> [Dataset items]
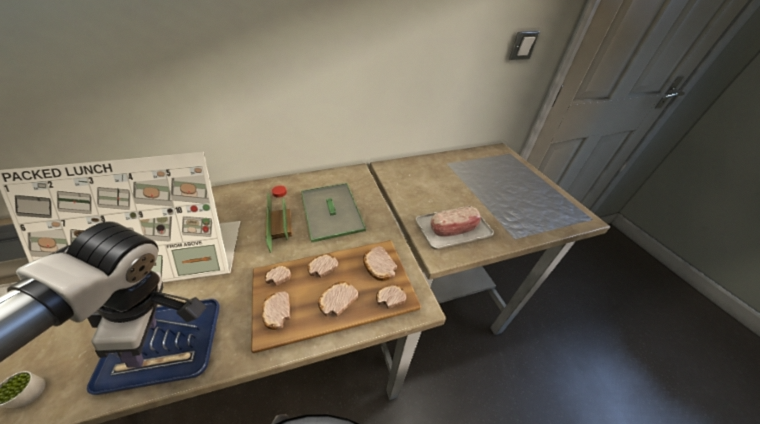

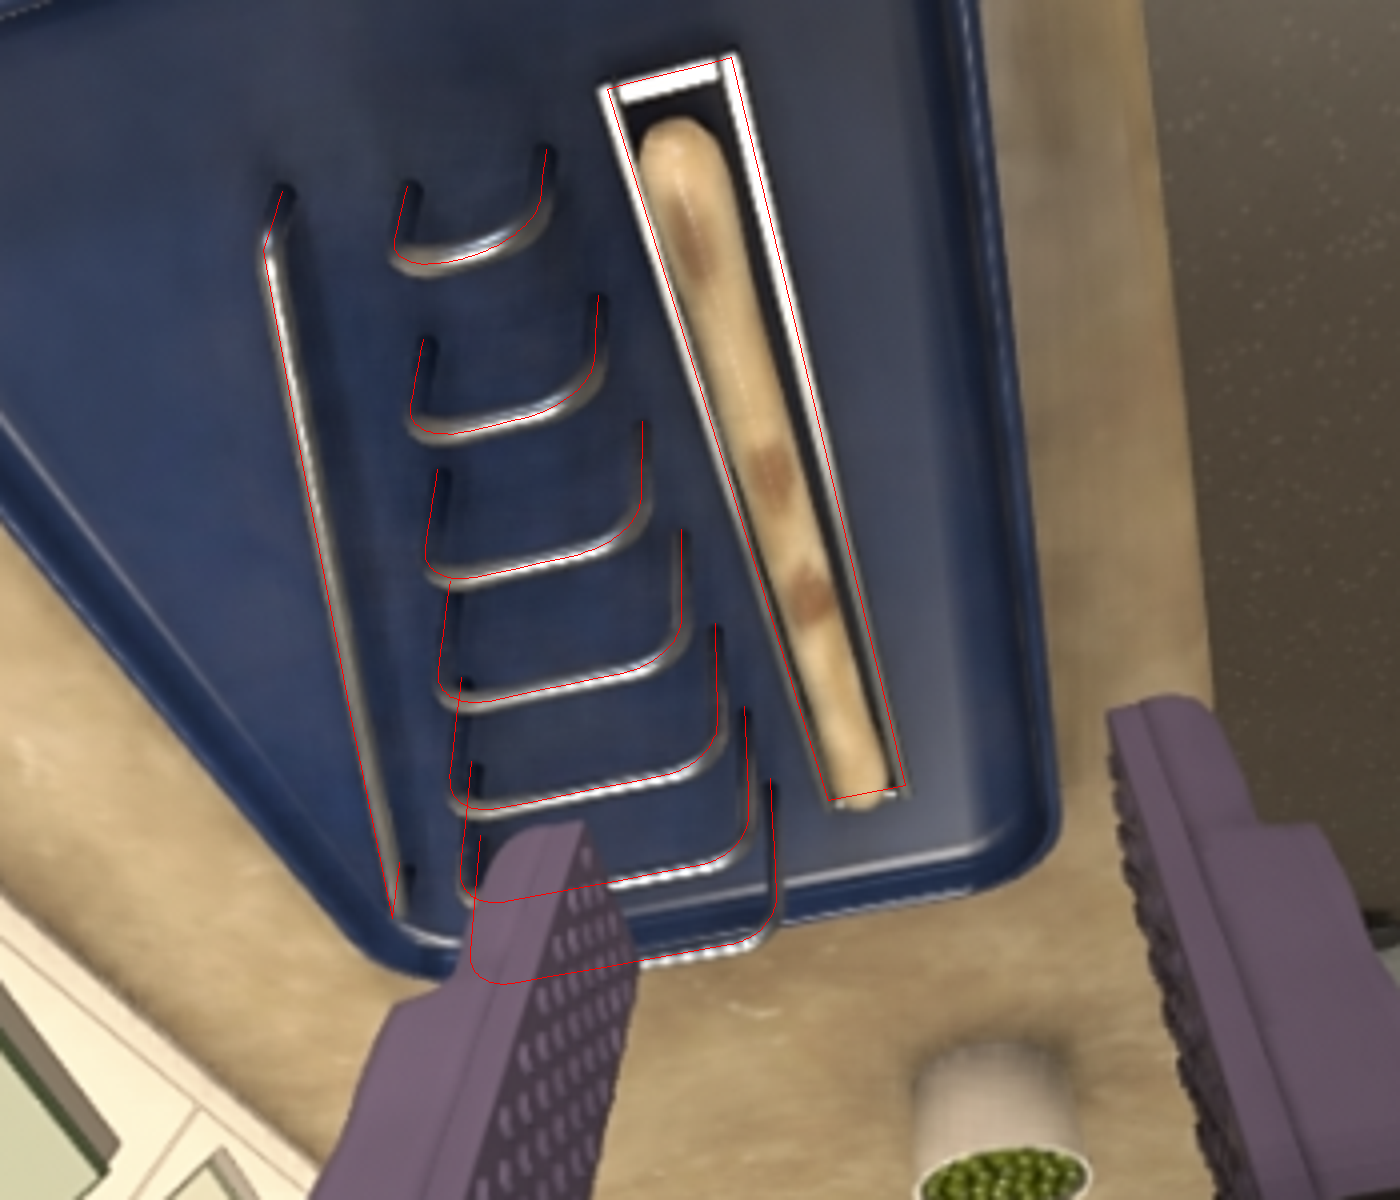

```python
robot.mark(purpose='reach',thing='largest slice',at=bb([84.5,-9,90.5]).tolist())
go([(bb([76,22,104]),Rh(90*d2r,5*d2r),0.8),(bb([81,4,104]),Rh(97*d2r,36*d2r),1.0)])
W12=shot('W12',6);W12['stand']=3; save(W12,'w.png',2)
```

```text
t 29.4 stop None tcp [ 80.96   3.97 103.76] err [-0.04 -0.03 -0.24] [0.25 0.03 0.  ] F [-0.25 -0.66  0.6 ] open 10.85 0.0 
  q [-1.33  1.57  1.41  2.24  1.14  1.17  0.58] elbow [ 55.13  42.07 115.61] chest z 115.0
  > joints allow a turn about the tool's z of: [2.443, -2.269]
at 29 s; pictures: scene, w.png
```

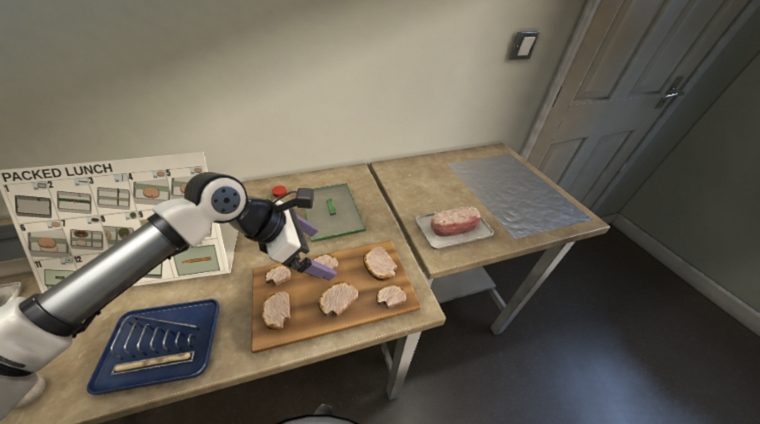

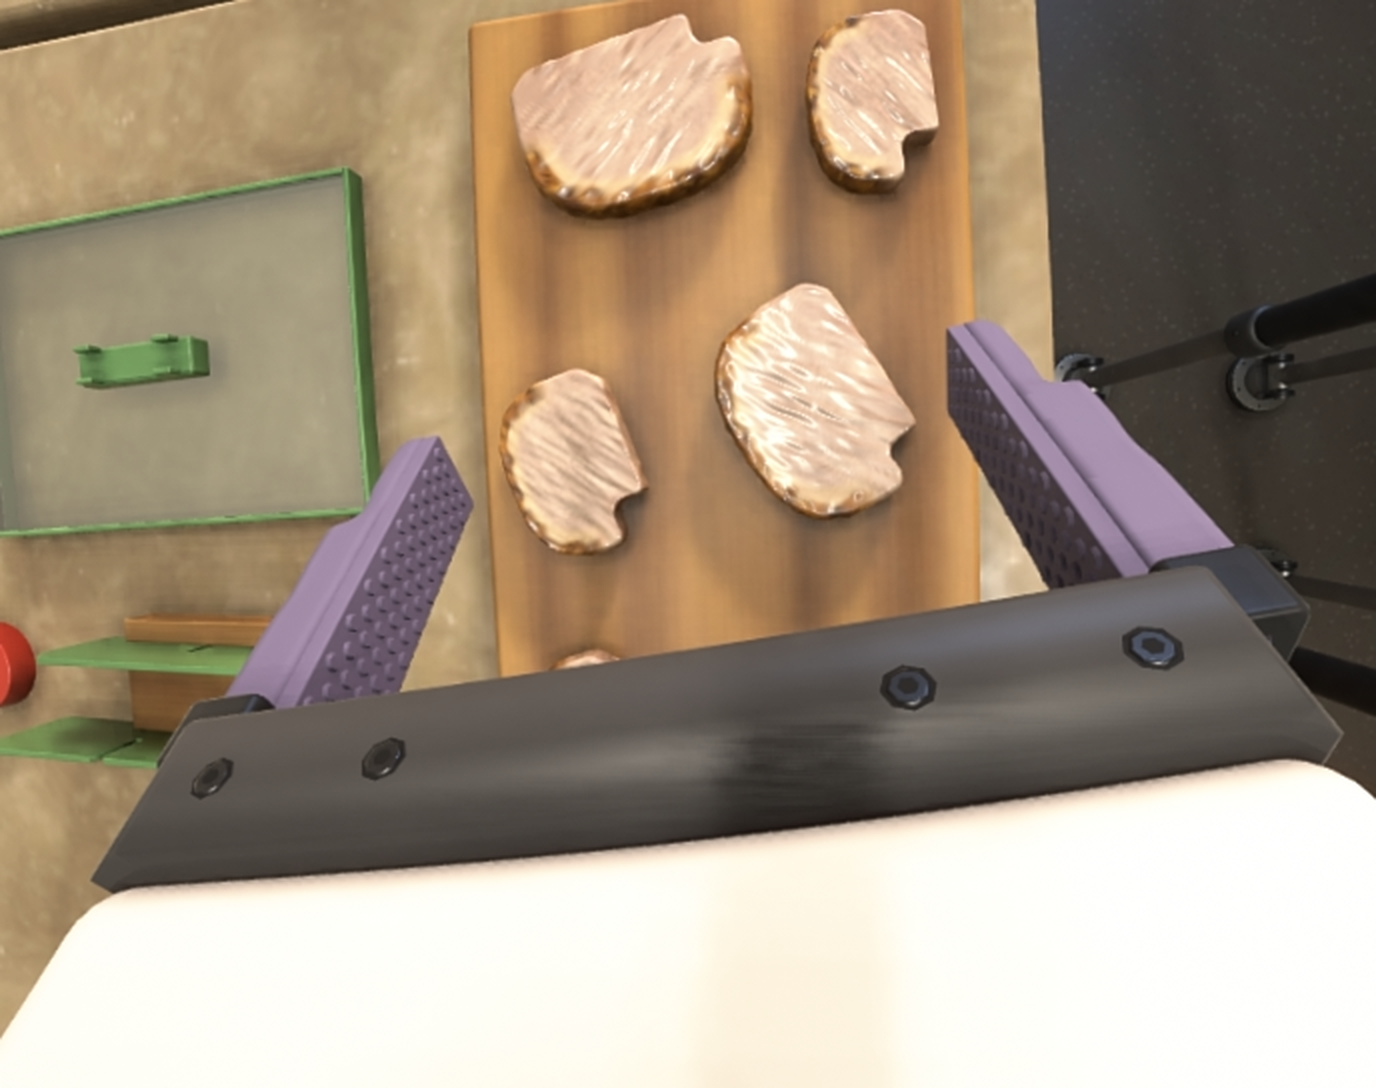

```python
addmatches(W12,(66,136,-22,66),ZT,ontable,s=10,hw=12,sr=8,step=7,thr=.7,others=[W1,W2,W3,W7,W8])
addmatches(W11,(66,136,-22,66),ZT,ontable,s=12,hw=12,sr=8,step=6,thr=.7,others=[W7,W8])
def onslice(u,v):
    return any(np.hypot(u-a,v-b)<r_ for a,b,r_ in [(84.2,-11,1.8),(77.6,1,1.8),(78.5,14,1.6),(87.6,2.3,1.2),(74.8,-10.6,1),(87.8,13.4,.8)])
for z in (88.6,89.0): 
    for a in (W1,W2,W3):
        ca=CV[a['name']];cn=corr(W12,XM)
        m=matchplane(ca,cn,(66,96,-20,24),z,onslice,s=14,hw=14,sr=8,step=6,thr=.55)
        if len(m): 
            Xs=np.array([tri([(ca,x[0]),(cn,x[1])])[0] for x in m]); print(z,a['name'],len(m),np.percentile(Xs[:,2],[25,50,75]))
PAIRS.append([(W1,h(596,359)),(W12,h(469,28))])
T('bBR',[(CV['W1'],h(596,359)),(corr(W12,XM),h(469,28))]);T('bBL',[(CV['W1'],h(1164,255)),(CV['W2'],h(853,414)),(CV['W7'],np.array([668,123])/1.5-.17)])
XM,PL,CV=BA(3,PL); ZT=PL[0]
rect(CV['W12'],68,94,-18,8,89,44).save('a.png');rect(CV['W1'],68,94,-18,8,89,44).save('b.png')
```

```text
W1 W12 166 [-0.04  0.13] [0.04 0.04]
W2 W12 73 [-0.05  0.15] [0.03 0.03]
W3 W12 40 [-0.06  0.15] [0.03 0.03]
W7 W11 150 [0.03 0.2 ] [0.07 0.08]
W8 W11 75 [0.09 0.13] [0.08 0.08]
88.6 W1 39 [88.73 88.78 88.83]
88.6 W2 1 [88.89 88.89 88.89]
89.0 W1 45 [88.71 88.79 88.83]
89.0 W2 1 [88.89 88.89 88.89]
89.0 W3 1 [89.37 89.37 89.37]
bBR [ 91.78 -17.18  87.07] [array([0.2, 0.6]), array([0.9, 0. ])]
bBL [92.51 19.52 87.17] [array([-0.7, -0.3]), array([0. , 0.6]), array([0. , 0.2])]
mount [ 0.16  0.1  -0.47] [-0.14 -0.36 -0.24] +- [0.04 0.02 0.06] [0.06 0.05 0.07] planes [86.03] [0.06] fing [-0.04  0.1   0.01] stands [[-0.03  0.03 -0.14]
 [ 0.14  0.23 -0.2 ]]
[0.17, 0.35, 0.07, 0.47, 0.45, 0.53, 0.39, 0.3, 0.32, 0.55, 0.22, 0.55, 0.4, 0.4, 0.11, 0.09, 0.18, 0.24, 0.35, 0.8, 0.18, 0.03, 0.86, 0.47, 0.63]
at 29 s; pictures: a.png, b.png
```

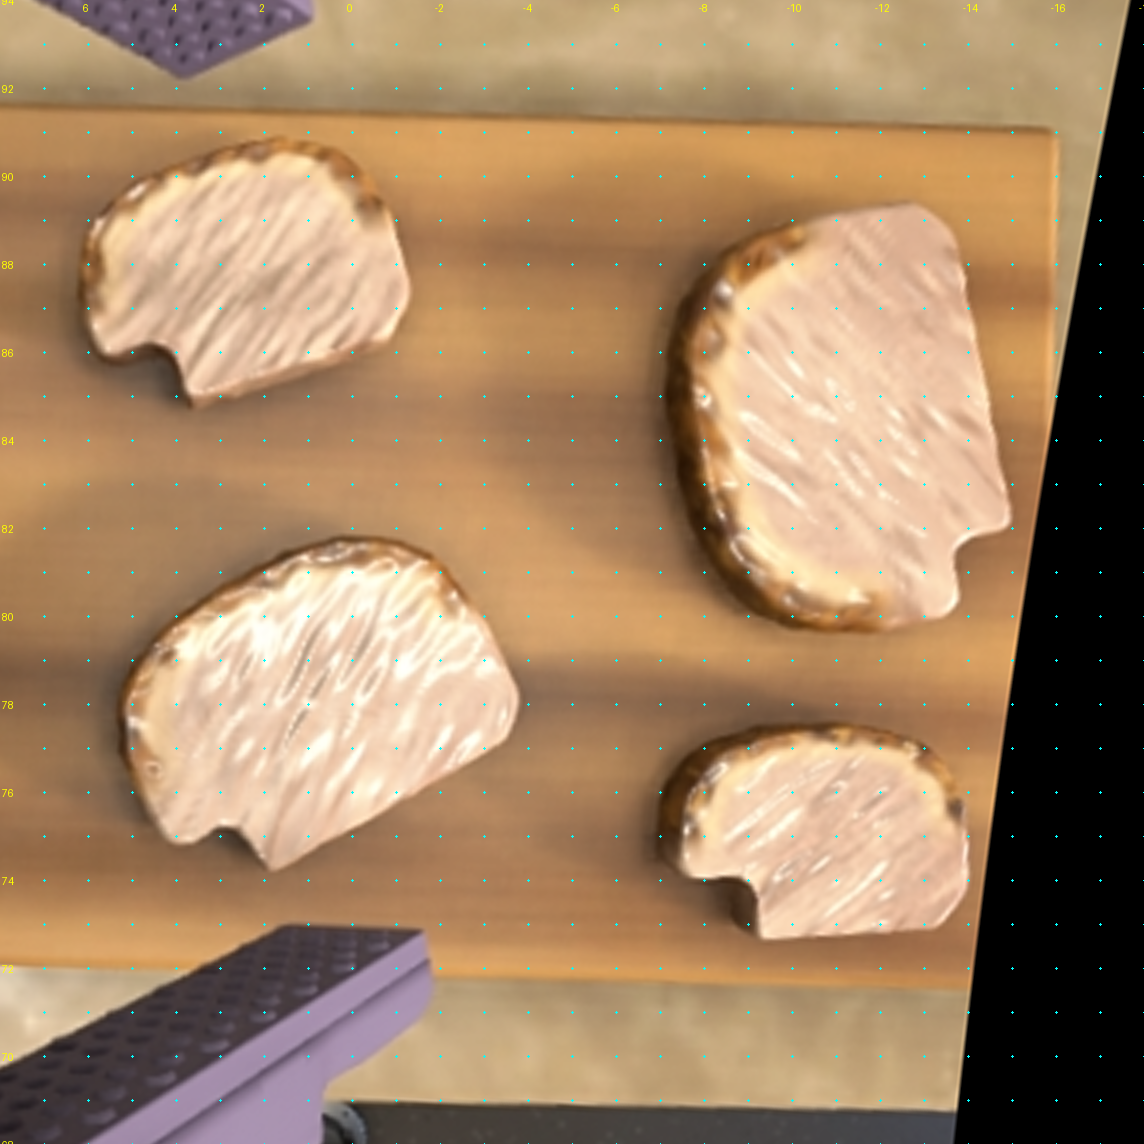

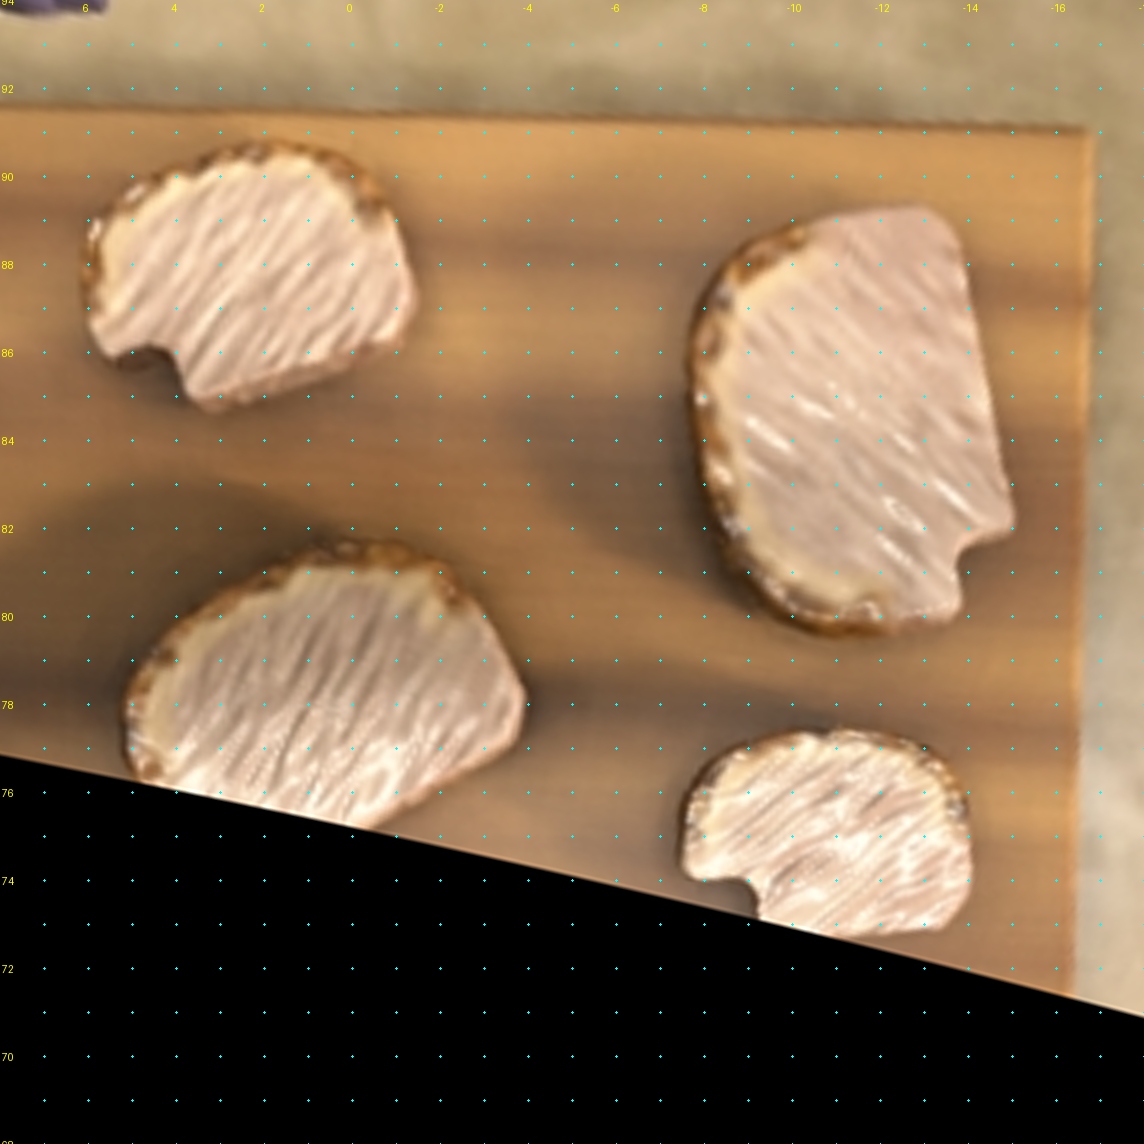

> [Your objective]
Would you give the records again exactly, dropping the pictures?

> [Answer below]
```python
robot.mark(purpose='reach',thing='largest slice',at=bb([84.5,-9,90.5]).tolist())
go([(bb([76,22,104]),Rh(90*d2r,5*d2r),0.8),(bb([81,4,104]),Rh(97*d2r,36*d2r),1.0)])
W12=shot('W12',6);W12['stand']=3; save(W12,'w.png',2)
```

```text
t 29.4 stop None tcp [ 80.96   3.97 103.76] err [-0.04 -0.03 -0.24] [0.25 0.03 0.  ] F [-0.25 -0.66  0.6 ] open 10.85 0.0 
  q [-1.33  1.57  1.41  2.24  1.14  1.17  0.58] elbow [ 55.13  42.07 115.61] chest z 115.0
  > joints allow a turn about the tool's z of: [2.443, -2.269]
at 29 s; pictures: scene, w.png
```



```python
addmatches(W12,(66,136,-22,66),ZT,ontable,s=10,hw=12,sr=8,step=7,thr=.7,others=[W1,W2,W3,W7,W8])
addmatches(W11,(66,136,-22,66),ZT,ontable,s=12,hw=12,sr=8,step=6,thr=.7,others=[W7,W8])
def onslice(u,v):
    return any(np.hypot(u-a,v-b)<r_ for a,b,r_ in [(84.2,-11,1.8),(77.6,1,1.8),(78.5,14,1.6),(87.6,2.3,1.2),(74.8,-10.6,1),(87.8,13.4,.8)])
for z in (88.6,89.0): 
    for a in (W1,W2,W3):
        ca=CV[a['name']];cn=corr(W12,XM)
        m=matchplane(ca,cn,(66,96,-20,24),z,onslice,s=14,hw=14,sr=8,step=6,thr=.55)
        if len(m): 
            Xs=np.array([tri([(ca,x[0]),(cn,x[1])])[0] for x in m]); print(z,a['name'],len(m),np.percentile(Xs[:,2],[25,50,75]))
PAIRS.append([(W1,h(596,359)),(W12,h(469,28))])
T('bBR',[(CV['W1'],h(596,359)),(corr(W12,XM),h(469,28))]);T('bBL',[(CV['W1'],h(1164,255)),(CV['W2'],h(853,414)),(CV['W7'],np.array([668,123])/1.5-.17)])
XM,PL,CV=BA(3,PL); ZT=PL[0]
rect(CV['W12'],68,94,-18,8,89,44).save('a.png');rect(CV['W1'],68,94,-18,8,89,44).save('b.png')
```

```text
W1 W12 166 [-0.04  0.13] [0.04 0.04]
W2 W12 73 [-0.05  0.15] [0.03 0.03]
W3 W12 40 [-0.06  0.15] [0.03 0.03]
W7 W11 150 [0.03 0.2 ] [0.07 0.08]
W8 W11 75 [0.09 0.13] [0.08 0.08]
88.6 W1 39 [88.73 88.78 88.83]
88.6 W2 1 [88.89 88.89 88.89]
89.0 W1 45 [88.71 88.79 88.83]
89.0 W2 1 [88.89 88.89 88.89]
89.0 W3 1 [89.37 89.37 89.37]
bBR [ 91.78 -17.18  87.07] [array([0.2, 0.6]), array([0.9, 0. ])]
bBL [92.51 19.52 87.17] [array([-0.7, -0.3]), array([0. , 0.6]), array([0. , 0.2])]
mount [ 0.16  0.1  -0.47] [-0.14 -0.36 -0.24] +- [0.04 0.02 0.06] [0.06 0.05 0.07] planes [86.03] [0.06] fing [-0.04  0.1   0.01] stands [[-0.03  0.03 -0.14]
 [ 0.14  0.23 -0.2 ]]
[0.17, 0.35, 0.07, 0.47, 0.45, 0.53, 0.39, 0.3, 0.32, 0.55, 0.22, 0.55, 0.4, 0.4, 0.11, 0.09, 0.18, 0.24, 0.35, 0.8, 0.18, 0.03, 0.86, 0.47, 0.63]
at 29 s; pictures: a.png, b.png
```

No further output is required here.